Source 'I'm a Little Teapot' is an American song describing the heating and pouring of a teapot or a whistling tea kettle. The song was originally written by George Harold Sanders and Clarence Z. Kelley and published in 1939.1 By 1941, a Newsweek article referred to the song as 'the next inane novelty song to sweep the country'.2 1 Creation 2 Dance 3 Lyrics 4 See also 5 References Kelley. 418 I'm a teapot The HTCPCP server is a teapot; the resulting entity body 'may be short and stout' (a reference to the song ' I'm a Little Teapot '). Demonstrations of this behaviour exist. Sep 29, 2018 - Explore Mary Donohoe's board 'I'm a Little Teapot' on Pinterest. See more ideas about nursery rhymes activities, nursery rhymes preschool, nursery rhymes. I'm A Little Teapot - Machine Embroidery - 4 sizes - Instant Download - Nursery Rhymes - Design Pattern DesignsByJuJuLLC. 5 out of 5 stars (1,108) $ 2.50. The HTTP 418 I'm a teapot client error response code indicates that the server refuses to brew coffee because it is, permanently, a teapot. A combined coffee/tea pot that is temporarily out of coffee should instead return 503. This error is a reference to Hyper Text Coffee Pot Control Protocol defined in April Fools' jokes in 1998 and 2014.
'I'm a Little Teapot' | |
---|---|
Song by George Harry Sanders and Clarence Kelley | |
Released | 1939 |
Genre | Children's music |
Label | Kelman Music Corporation |
Songwriter(s) | George Harry Sanders and Clarence Kelley |
'I'm a Little Teapot' is an American song describing the heating and pouring of a teapot or a whistling tea kettle. The song was originally written by George Harold Sanders and Clarence Z. Kelley and published in 1939.[1] By 1941, a Newsweek article referred to the song as 'the next inane novelty song to sweep the country'.[2]
Creation[edit]
Kelley and his wife ran a dance school for children, which taught the 'Waltz Clog', a popular and easy-to-learn tap dance routine. This routine, however, proved too difficult for the younger students to master. To solve this problem, George Sanders wrote The Teapot Song, which required minimal skill and encouraged natural pantomime. Both the song and its accompanying dance, the 'Teapot Tip', became enormously popular in America and overseas.[3]
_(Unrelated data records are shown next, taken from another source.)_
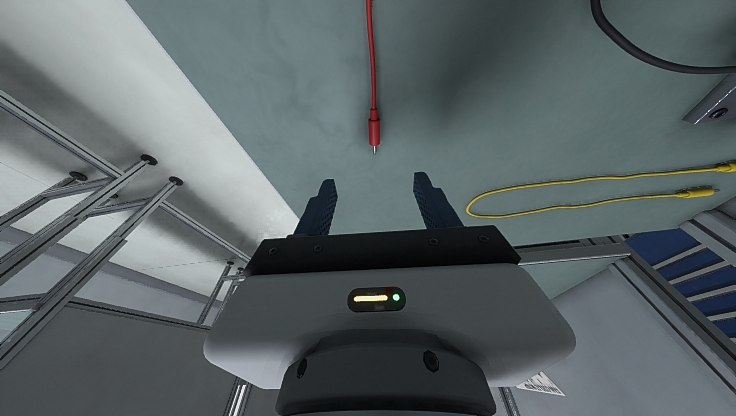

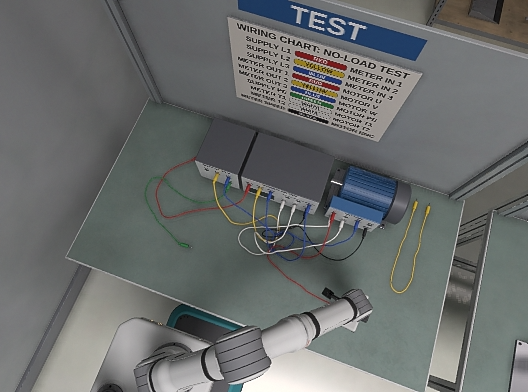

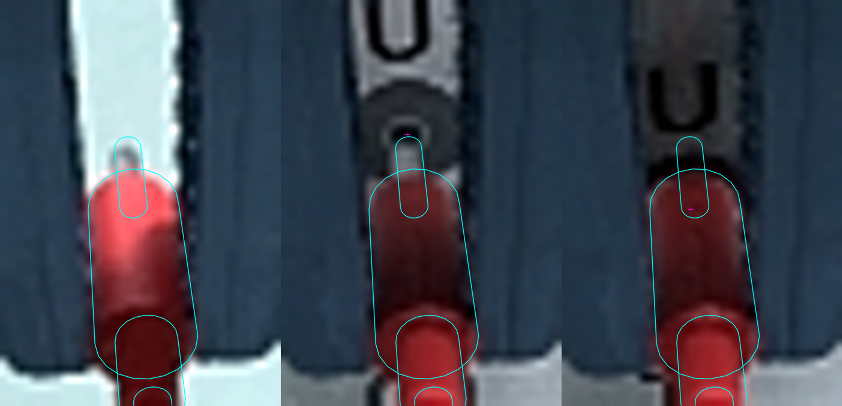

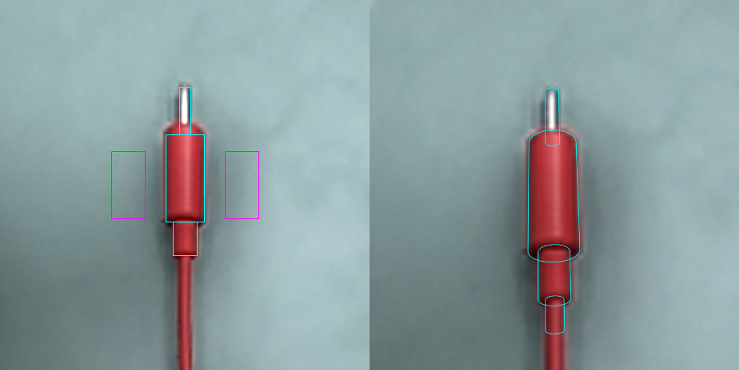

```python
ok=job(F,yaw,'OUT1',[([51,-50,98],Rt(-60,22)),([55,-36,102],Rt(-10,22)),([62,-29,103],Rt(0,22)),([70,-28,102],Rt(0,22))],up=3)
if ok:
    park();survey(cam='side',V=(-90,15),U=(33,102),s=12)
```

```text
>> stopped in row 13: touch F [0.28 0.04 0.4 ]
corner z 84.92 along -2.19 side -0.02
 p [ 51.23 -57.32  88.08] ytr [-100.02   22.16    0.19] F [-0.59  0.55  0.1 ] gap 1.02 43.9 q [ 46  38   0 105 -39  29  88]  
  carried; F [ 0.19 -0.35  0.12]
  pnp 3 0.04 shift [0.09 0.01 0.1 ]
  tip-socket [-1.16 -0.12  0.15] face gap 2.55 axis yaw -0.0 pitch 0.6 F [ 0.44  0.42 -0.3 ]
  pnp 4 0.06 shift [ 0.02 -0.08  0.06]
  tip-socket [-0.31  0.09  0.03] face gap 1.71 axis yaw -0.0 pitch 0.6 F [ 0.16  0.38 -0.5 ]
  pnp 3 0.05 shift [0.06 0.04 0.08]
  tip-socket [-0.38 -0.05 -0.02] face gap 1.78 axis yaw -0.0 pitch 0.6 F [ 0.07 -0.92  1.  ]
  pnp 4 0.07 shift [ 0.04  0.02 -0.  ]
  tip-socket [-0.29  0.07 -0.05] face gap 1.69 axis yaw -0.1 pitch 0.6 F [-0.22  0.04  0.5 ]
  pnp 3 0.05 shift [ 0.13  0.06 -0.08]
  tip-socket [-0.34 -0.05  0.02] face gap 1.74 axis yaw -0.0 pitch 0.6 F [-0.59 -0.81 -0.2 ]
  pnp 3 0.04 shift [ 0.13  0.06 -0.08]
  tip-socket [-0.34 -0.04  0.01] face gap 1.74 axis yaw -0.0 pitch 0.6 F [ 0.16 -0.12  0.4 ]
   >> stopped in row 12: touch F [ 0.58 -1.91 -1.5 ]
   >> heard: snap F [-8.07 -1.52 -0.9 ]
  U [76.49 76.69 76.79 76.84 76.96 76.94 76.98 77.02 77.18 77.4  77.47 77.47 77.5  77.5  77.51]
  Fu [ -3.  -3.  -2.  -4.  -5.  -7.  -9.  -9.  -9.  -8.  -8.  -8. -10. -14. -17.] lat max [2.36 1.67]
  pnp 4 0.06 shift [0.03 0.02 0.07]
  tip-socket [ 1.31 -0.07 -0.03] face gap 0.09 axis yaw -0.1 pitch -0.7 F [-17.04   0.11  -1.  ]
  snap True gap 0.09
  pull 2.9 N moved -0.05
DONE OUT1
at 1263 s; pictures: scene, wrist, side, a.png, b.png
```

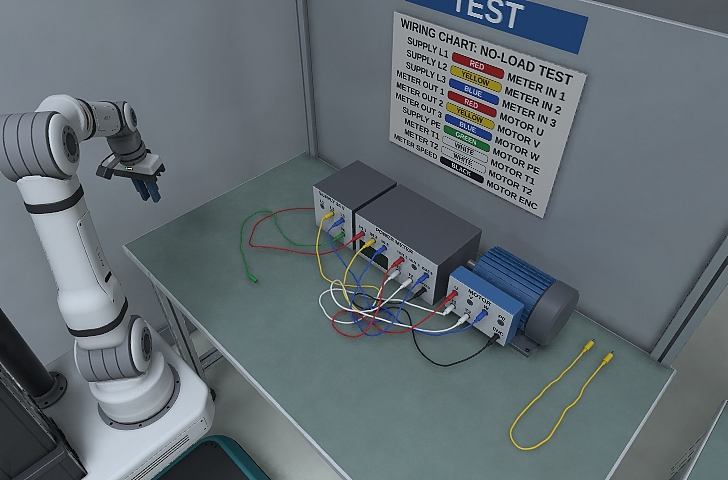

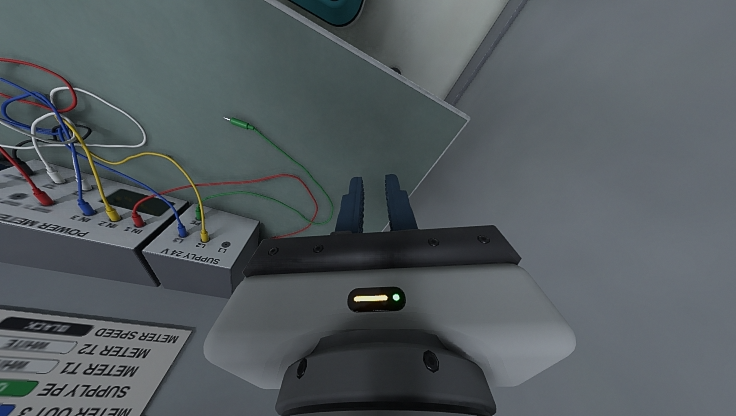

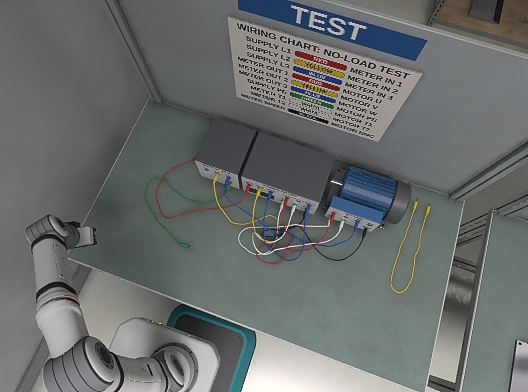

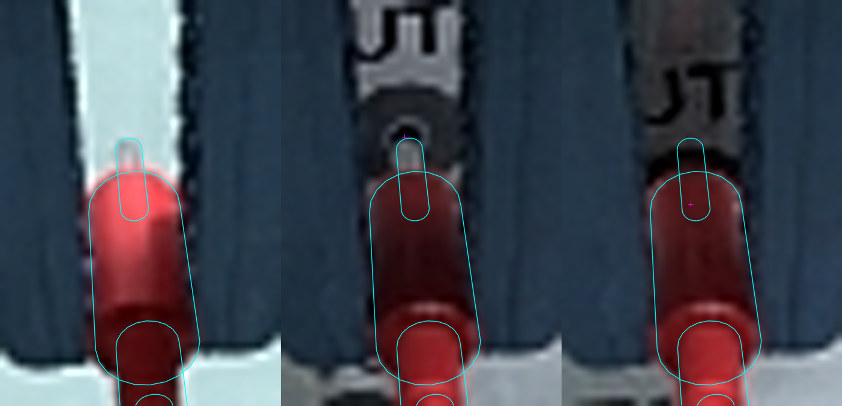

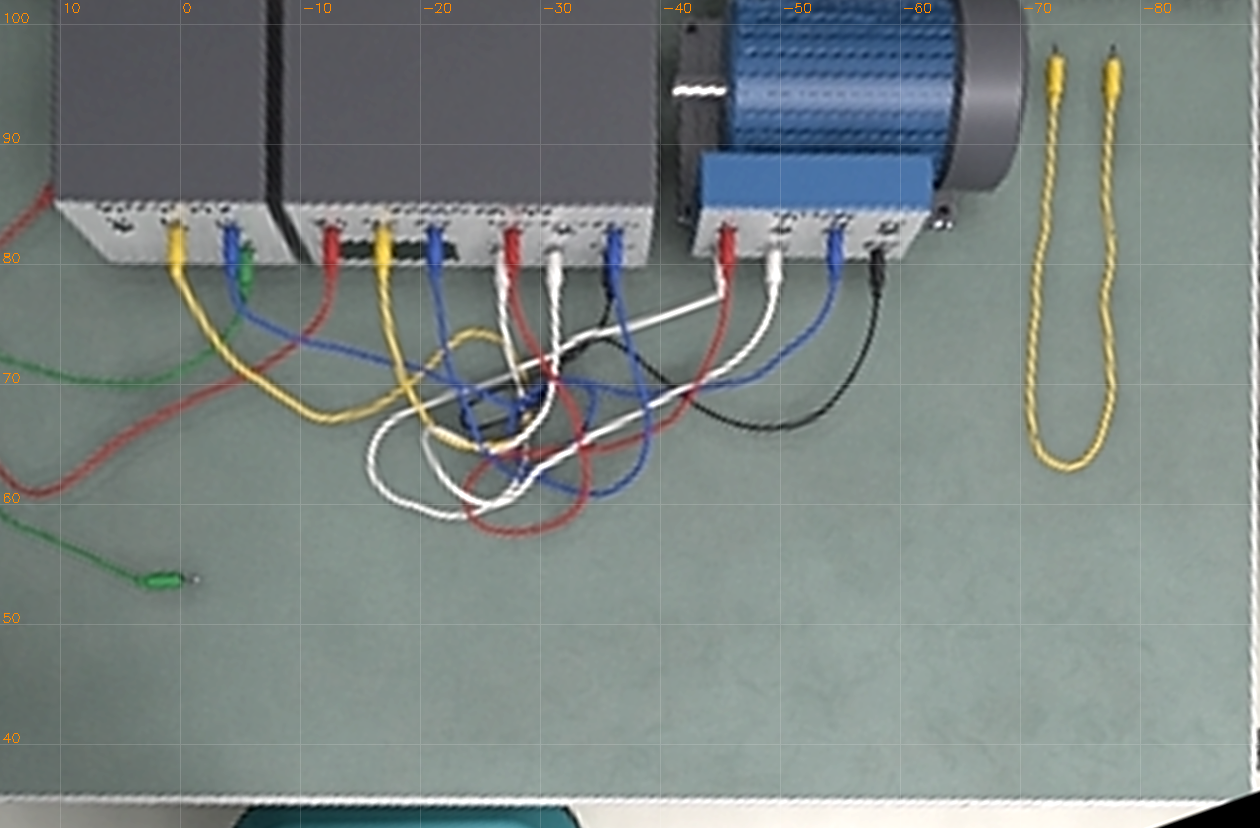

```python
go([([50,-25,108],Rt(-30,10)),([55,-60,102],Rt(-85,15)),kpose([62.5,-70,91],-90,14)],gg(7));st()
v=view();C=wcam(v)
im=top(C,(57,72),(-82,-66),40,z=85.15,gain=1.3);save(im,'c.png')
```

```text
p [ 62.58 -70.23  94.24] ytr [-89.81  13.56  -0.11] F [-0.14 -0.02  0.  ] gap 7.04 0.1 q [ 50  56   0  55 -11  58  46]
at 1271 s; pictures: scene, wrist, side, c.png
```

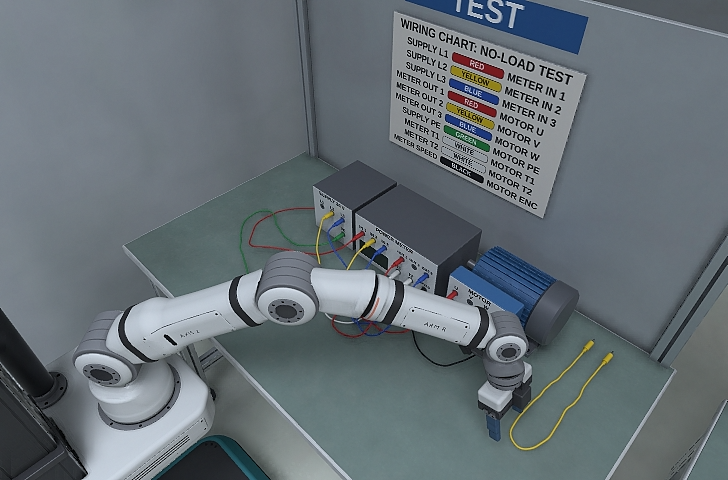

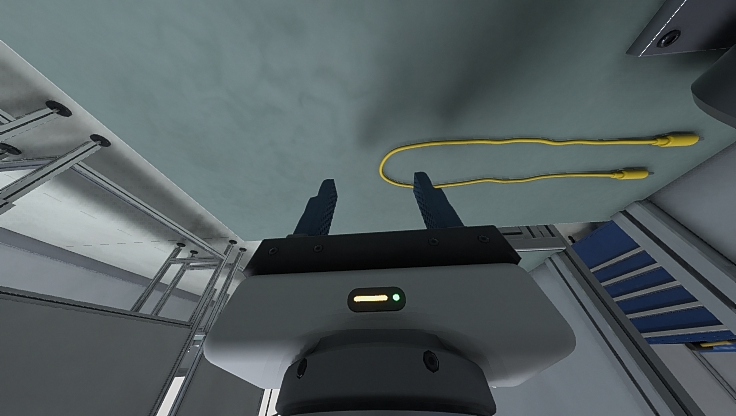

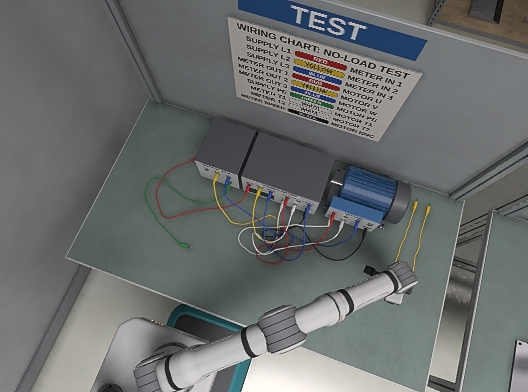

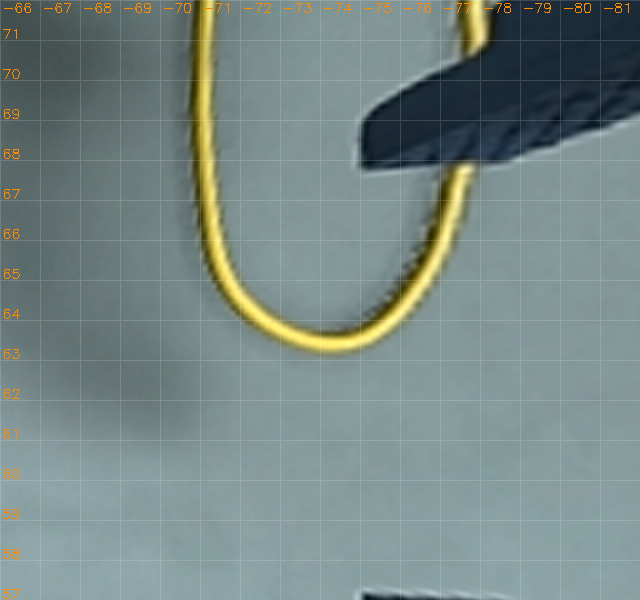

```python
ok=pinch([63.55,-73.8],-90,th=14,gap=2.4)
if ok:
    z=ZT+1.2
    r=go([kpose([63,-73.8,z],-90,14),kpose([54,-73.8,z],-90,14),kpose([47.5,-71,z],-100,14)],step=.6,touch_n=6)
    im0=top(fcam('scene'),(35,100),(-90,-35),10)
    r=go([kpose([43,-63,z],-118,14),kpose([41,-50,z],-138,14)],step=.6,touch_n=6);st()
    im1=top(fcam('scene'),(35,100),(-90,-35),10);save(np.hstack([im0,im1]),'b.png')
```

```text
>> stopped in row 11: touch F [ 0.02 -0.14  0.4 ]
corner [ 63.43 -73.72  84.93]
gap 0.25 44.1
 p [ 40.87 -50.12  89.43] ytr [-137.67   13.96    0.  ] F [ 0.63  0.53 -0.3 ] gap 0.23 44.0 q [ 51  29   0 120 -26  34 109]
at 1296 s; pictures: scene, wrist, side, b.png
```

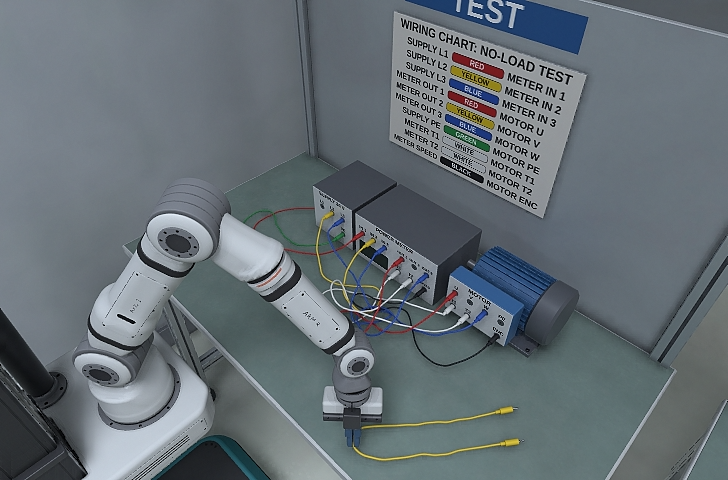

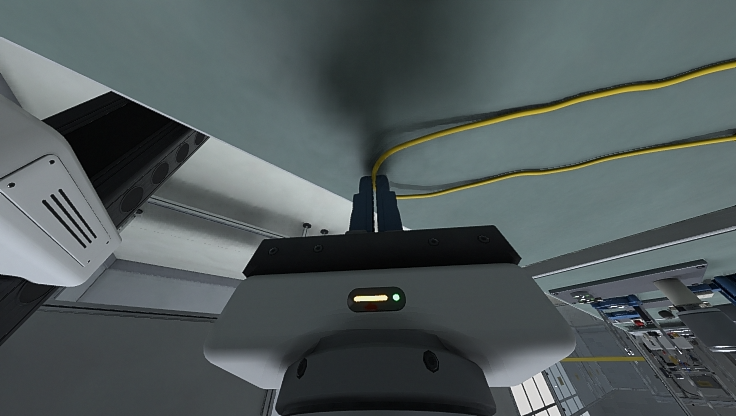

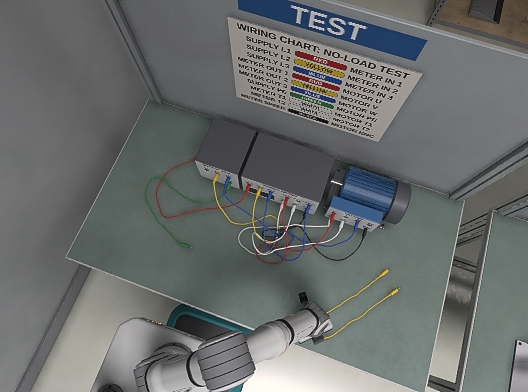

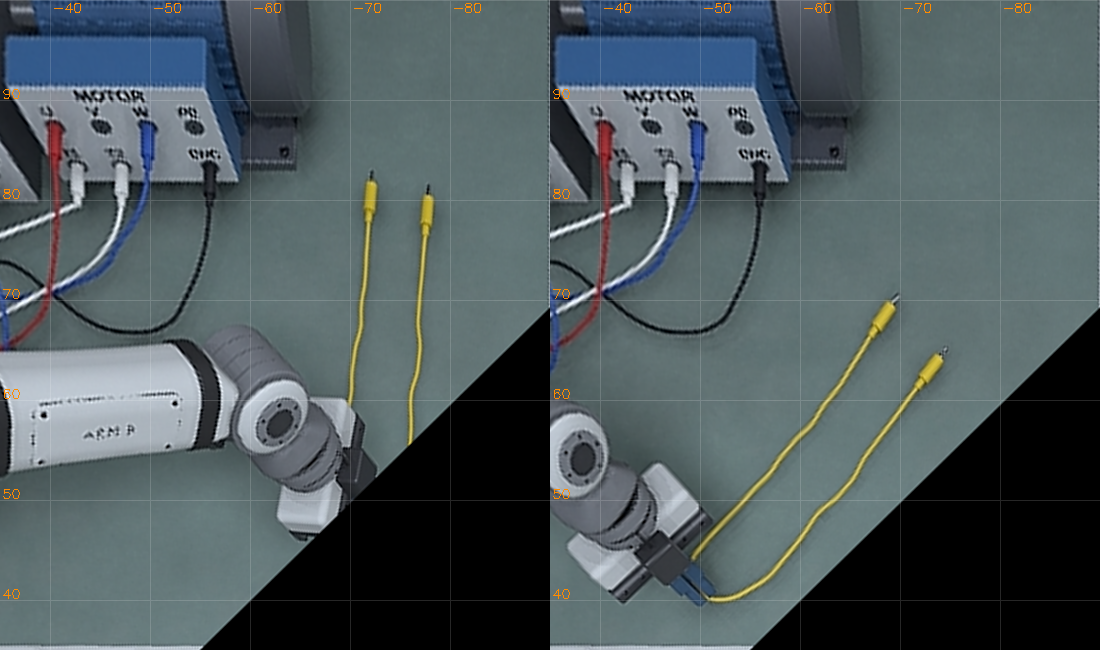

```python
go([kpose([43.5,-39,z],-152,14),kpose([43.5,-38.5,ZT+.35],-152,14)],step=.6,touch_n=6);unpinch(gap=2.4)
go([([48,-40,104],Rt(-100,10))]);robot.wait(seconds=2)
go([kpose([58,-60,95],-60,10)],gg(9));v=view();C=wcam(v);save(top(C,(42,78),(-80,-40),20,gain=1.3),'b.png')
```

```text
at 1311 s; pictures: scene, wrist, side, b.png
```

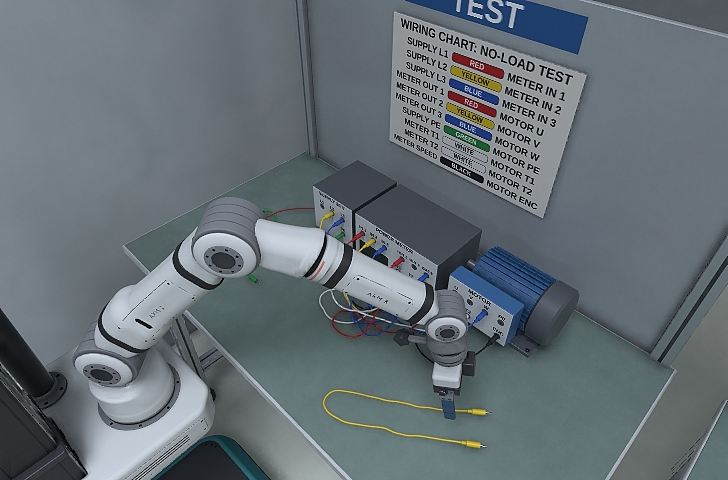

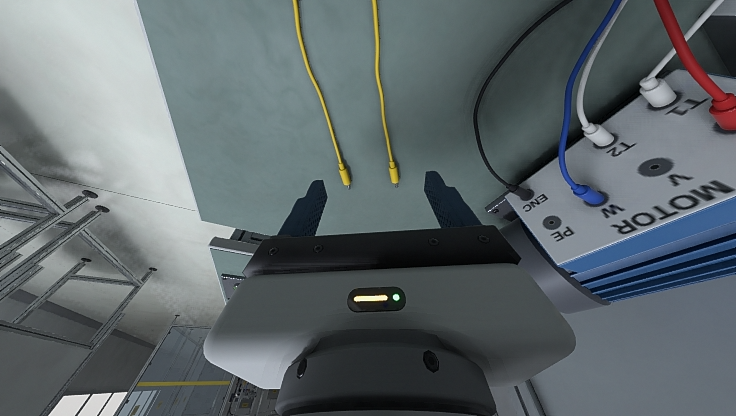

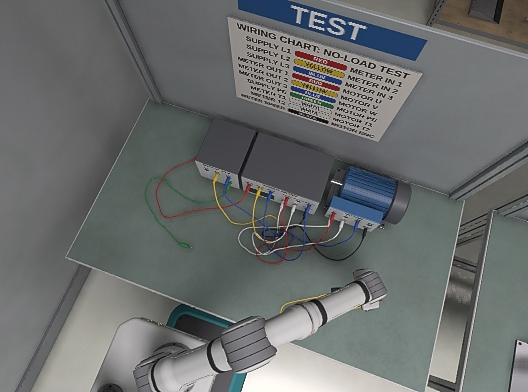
Wma converter. 'I'm a Little Teapot' was recorded and made famous by Art Kassel and His Kassels in the Air orchestra with featured vocalist Marion Holmes singing the tune. It was published on Bluebird Records. Marion Holmes married Broadway, film, and TV star Don DeFore. Listen to songview Bluebird Record label
Dance[edit]
The song may be accompanied with actions: extending one arm in a curve like the spout, placing the other arm akimbo like the handle, and bending sideways to mimic pouring.
Lyrics[edit]
The original lyrics are as follows:[4]
Terraria mac download no steam. I'm a little teapot,
Short and stout,
Here is my handle
Here is my spout
When I get all steamed up,
Hear me shout,
Tip me over and pour me out!
I'm a very special teapot,
Yes, it's true,
Here's an example of what I can do,
I can turn my handle into a spout,
Tip me over and pour me out!
See also[edit]
- Tea for Two (song), an earlier North American song referring to tea, from 1925
References[edit]
- ^Sanders, Ronald (January 1972). Reflections on a Teapot, the Personal History of a Time. Harper & Row, New York. ISBN978-0-06-013754-0.
- ^Newsweek (1941), Vol. 18, p. 10.
- ^Clark, Garth (October 2001). The Artful Teapot. Watson-Guptill. ISBN0-8230-0319-1.
- ^https://lyricstranslate.com/en/George-Harry-Sanders-Teapot-Song-Im-Little-Teapot-lyrics.html
The Hyper Text Coffee Pot Control Protocol (HTCPCP) is a facetious communication protocol for controlling, monitoring, and diagnosing coffee pots. It is specified in RFC2324, published on 1 April 1998 as an April Fools' Day RFC,[2] as part of an April Fools prank.[3] An extension, HTCPCP-TEA, was published as RFC 7168 on 1 April 2014[4] to support brewing teas, which is also an April Fools' Day RFC.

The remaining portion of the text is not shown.